The argument is that a computer cannot have understanding, because human beings, when running computer programs by hand, do not acquire understanding. His arguments are taken very seriously in the field of philosophy, but are regarded as obviously invalid by many scientists, even those outside the field of AI.

Searle's Philosophical Argument

Searle laid out the Chinese Room argument in his paper "Minds, brains and programs," published in 1980. Ever since, it has been a recurring trope in the debate over whether computers can truly think and understand. Searle's argues that computers can't think as follows:

Suppose that, many years from now, we have constructed a computer that behaves as if it understands Chinese. In other words, the computer takes Chinese characters as input and, following a set of rules (as all computers can be described as doing), correlates them with other Chinese characters, which it presents as output. Suppose that this computer performs this task so convincingly that it easily passes the Turing test. In other words, it convinces a human Chinese speaker that the program is itself a human Chinese speaker. All the questions the human asks are responded to appropriately, such that the Chinese speaker is convinced that he or she is talking to another Chinese-speaking human. The conclusion that proponents of strong AI would like to draw is that the computer understands Chinese, just as the person does.

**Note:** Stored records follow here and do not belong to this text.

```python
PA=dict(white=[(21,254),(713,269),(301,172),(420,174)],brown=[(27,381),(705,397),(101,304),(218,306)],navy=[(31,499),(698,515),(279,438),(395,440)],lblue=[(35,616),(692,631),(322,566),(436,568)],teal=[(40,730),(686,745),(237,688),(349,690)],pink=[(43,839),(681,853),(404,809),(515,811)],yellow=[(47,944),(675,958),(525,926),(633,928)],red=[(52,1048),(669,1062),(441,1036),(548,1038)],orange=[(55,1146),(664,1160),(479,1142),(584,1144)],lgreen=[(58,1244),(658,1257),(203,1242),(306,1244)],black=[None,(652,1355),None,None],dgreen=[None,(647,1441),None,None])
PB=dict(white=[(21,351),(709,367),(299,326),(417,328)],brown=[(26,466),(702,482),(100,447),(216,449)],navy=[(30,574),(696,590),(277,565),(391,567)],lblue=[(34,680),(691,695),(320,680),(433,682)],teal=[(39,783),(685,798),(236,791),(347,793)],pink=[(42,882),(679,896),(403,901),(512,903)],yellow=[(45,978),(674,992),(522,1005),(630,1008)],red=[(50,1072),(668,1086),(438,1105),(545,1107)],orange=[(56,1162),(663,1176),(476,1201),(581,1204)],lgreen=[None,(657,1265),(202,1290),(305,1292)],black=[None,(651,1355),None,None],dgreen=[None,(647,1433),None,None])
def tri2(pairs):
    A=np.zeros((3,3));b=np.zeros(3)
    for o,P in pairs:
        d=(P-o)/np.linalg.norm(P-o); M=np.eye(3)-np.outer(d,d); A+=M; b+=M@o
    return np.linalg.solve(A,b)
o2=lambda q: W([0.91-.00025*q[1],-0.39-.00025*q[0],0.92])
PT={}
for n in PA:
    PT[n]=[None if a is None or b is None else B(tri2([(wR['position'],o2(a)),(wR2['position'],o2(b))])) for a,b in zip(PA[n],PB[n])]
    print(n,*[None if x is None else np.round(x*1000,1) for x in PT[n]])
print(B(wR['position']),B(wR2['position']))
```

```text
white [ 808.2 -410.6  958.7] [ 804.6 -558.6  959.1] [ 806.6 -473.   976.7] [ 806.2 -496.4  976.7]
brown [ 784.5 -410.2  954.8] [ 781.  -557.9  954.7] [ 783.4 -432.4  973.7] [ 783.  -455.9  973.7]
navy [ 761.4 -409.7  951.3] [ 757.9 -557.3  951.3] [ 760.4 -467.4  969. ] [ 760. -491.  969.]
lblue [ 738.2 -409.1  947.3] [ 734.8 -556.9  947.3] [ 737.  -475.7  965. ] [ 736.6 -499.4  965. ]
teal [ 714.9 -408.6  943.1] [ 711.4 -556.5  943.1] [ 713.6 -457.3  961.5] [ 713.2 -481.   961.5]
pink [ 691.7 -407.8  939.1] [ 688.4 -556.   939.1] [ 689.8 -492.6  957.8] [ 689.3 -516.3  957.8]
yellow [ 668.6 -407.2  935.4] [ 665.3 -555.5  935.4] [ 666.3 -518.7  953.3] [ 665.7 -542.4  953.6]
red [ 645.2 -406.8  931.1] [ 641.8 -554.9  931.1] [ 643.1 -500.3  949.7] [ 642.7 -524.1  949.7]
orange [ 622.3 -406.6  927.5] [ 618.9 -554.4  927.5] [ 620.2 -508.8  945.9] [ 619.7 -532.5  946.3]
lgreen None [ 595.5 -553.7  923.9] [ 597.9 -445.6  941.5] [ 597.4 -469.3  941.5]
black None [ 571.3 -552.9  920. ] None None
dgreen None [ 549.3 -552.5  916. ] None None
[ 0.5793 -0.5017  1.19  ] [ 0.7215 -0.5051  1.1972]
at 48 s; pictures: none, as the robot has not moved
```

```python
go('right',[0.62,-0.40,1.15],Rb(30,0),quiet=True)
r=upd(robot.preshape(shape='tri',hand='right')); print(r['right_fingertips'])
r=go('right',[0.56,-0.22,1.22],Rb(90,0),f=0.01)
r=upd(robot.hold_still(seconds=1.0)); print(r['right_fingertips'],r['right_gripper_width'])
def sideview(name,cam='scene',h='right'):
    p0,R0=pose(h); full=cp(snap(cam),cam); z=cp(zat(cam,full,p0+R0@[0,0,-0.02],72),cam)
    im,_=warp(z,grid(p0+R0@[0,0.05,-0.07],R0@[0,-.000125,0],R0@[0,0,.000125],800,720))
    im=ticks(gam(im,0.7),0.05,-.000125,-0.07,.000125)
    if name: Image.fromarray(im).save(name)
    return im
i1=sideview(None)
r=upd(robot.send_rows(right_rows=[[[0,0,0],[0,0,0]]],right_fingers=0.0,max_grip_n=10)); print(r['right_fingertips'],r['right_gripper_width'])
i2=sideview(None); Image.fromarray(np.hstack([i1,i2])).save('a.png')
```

Now, Searle asks us to suppose that he is sitting inside the computer. In other words, he is in a small room in which he receives Chinese characters, consults a rule book, and returns the Chinese characters that the rules dictate. Searle notes that he doesn't, of course, understand a word of Chinese. Furthermore, he argues that his lack of understanding goes to show that computers don't understand Chinese either, because they are in the same situation as he is. They are mindless manipulators of symbols, just as he is — and they don't understand what they're 'saying', just as he doesn't.

Criticisms

Searle's argument is based on a fundamental misunderstanding of the nature of computers and of computer programs. The most important thing that is missing from his story is the memory of the computer, the place where the computer stores its internal state, which contains all the information it will need to reference. This is a huge library of papers which he will need to consult in his simulation, a labyrinth of symbols and arcana. He will have to rewrite numbers in millions of ledger books, do complicated sums over and over, and all this before he can even process the first symbol. Then, after millions of years of writing arcana in books, a few symbols will pop out.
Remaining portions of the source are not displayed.